On 25-Dec-08, at 2:02 AM, Ralph Goers wrote:
This whole thread makes my head hurt.
Frankly, and at the risk of being repetitious, I think all this work
into making this resolution based on versioning is pretty much a
waste of time.
I don't think anyone is OSGi land would agree with you. This is a
critical step along the way.
Now if your picture incorporated artifact metadata, such as
"provides" and "requires" attributes I'd sit up and take notice.
Until it does it really won't much matter how this works since
everything is going to continue to be locked down with managed
dependencies.
The whole point is to get down to a specified list of dependencies
that go into the runtime of your application. I don't disagree with
you here and Oleg certainly doesn't because we've discussed this at
length. What Mercury is provided is a way to arrive at that
possibility while along the way using the optimization functions to
get there. Otherwise it's a laborious manual process. We want to aid
this process during development with resolution and visualization
techniques. We don't want a system dynamically resolving everything at
runtime. The description of your application may say it can be
dynamic, but in practice you limit what is resolved. To manually
create your dependencyManagement, or lock down list, is a complete
pain in the ass.
I'm also not sure what you mean in your provides/requires model. What
you provide is something couched in terms your package. In OSGi you
generally export, or provide, packages in your library/application you
want to expose to others. What you import, or require, are the
dependencies your library/application needs. In our model currently
what a Maven project provides is itself as an artifact. What it
requires are its dependencies. This is how RPM works. If you look in a
spec file the list of what's provided is usually itself. I'm not sure
were on the same wavelength when talking about requires/provides. A
library can't provide anything then the content of what it contains
itself. In our course grained model (or requires bundle in OSGi speak)

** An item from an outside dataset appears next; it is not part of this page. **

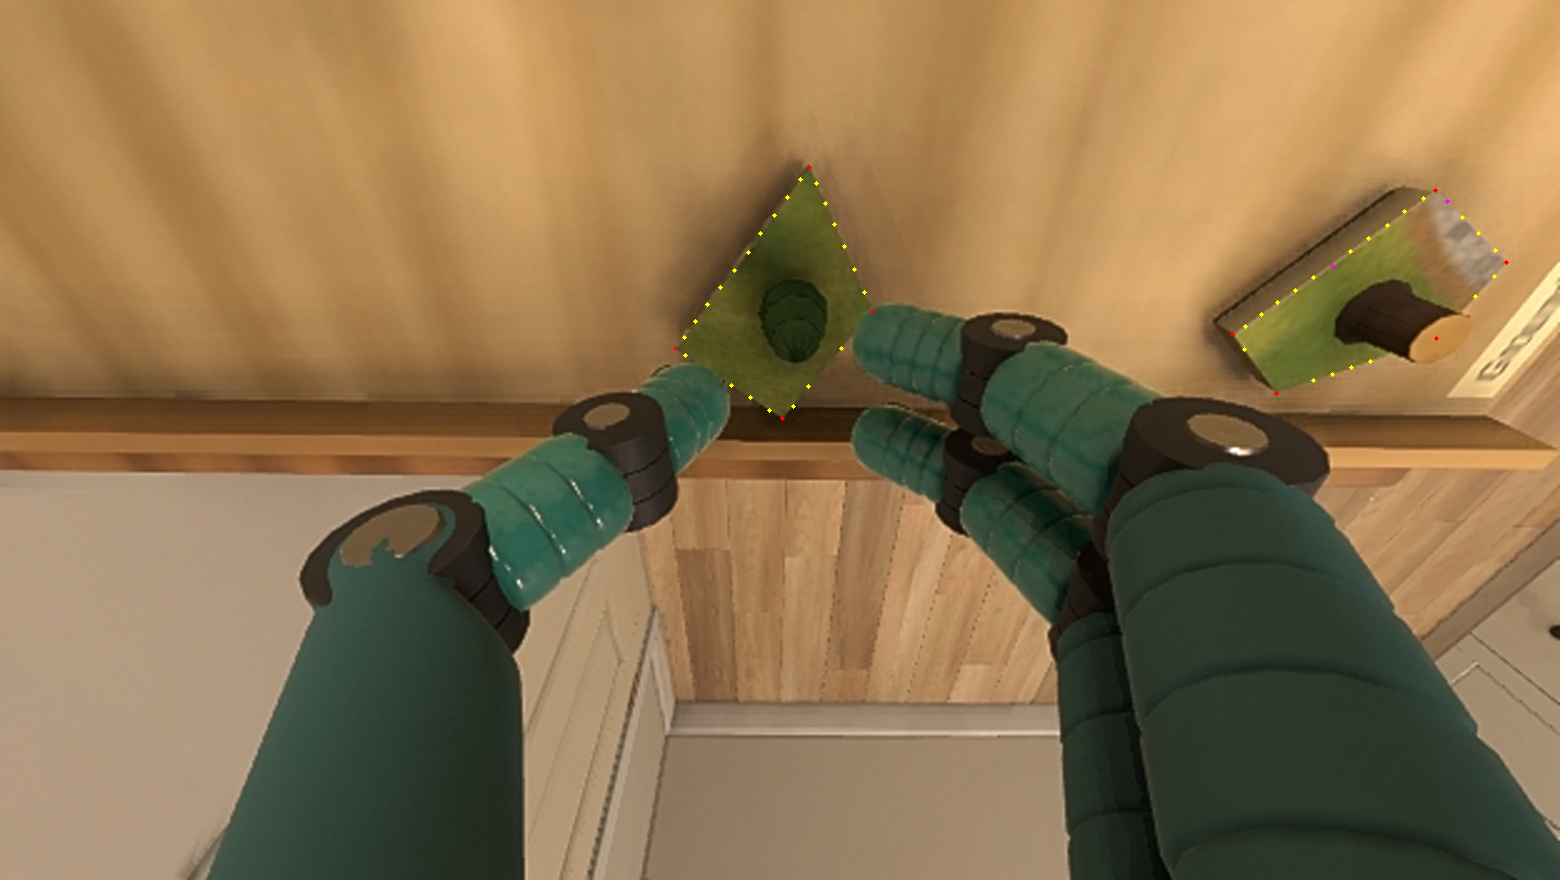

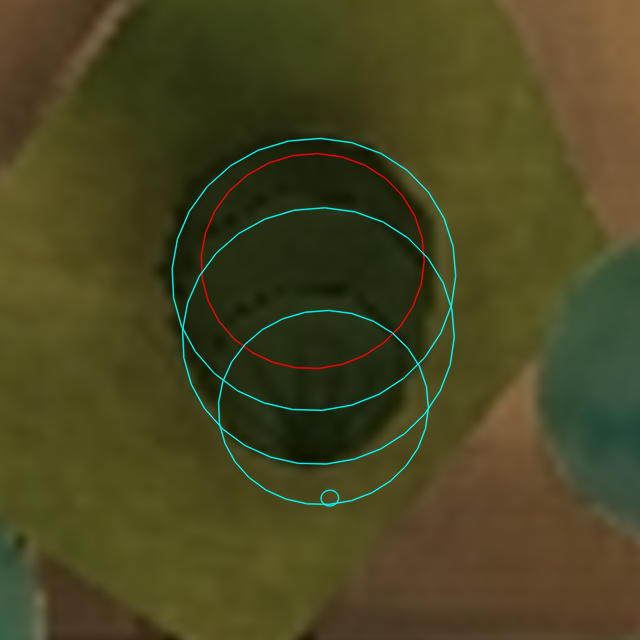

it's the artifact you're making.
All I'm really looking for is a) dependency resolution based on
artifact attributes, b) notification when an unresolvable conflict
exists, and c) a way to generate managed dependencies based on a and
b so that the build can always be repeated.
a) is definitely coming and it essentially looks like an LDAP query
for lack of anything else to compare it against
b) most definitely required and this is handled internally by what we
have and is going to be far easier to see given what Oleg has
c) exactly
We are not talking about different things. To resolve all your
dependencies from scratch at runtime would be ill advised. The whole
point of the system is so that we can resolve on demand when changes
are necessary. Oleg and I have talked for a long time about the
dynamic nature of OSGi and balancing that with the fact that once your
QA team approves something you better not start throwing new bits into
the mix or you'll invalidate what was tested. Ultimately we want a
list of pieces for an application that we know don't change when we
are at the end of the cycle and are ready to ship. I'm pretty sure
what you need is something we have accounted for.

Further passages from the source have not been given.